5.2.1 Model geometry
The heat transfer analysis of the FSW and P-FSW process is performed using commercial software ABAQUS. The solution domain of the model is assumed as rectangular plate. The element of workpiece domain is meshed using eight-nodded brick element of type DCC3D8. The temperature is considered as single degree of freedom at each node with fine meshing in the weld zone. The size of the welding plate for the simulation is considered as same as experimental condition. The welded workpiece have dimensions 200 mm length and 200 mm width, while the thickness of the workpiece is 6 mm. In the present work, non-uniform meshes are used and shown in Fig. 5.1. The finer mesh is considered near and along the weld center line to capture high temperature gradient of the simulated results and the mesh size increases for rest of the zone in order to reduce the computational time. However, in case of dissimilar joint the solution domain is partition in three section and each section assigned different material properties. The weld zone is designed as functionally graded material. Other two sections are assigned with thermal properties of copper (advancing side) and aluminum (retreating side). In this case, the model geometry and type of mesh and size is similar to Fig. 5.1 except weld zone material property.

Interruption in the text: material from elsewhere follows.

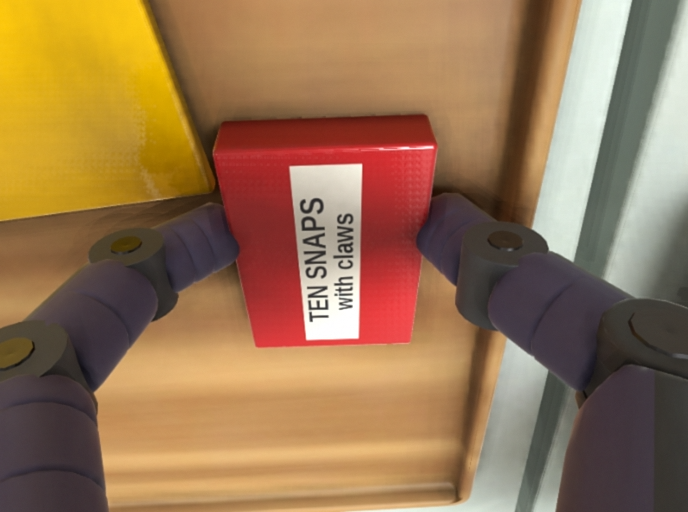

Figure 5.1: Finite element mesh for model geometry.
Results and Discussion
5.2.2 Calibration of numerical model
This solution of finite element based numerical model depends on the selection of the number of elements, number of time steps, number of non-linear iterations per time step and the time required for each non-linear iteration. Therefore, the computational time can be reduced by proper and optimum selection of these parameters. Also the accuracy of numerical model depends on assignment of proper material properties. The computed thermal cycles and weld zone isotherm of finite element heat transfer model are sensitive to the element size and the distribution of elements within the model geometry. The accuracy of the predicted result is directly proportional to element size: finer the mesh sizes higher the precision of the model.

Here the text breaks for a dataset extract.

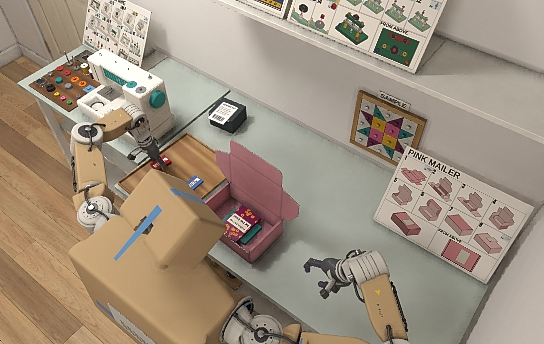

In FSW, the plastic deformation of material is occurred at the tool-workpiece interface and creates a shear layer. It is assumed that total frictional heat generated in the whole FSW process is attributed solely in the shear layer thickness [313]. Therefore, to apply volumetric heat flux on boundary shear layer, the size of mesh should be finer than that of mesh in the weld zone. The typical estimate of boundary shear layer thickness is 0.25 mm [78, 314].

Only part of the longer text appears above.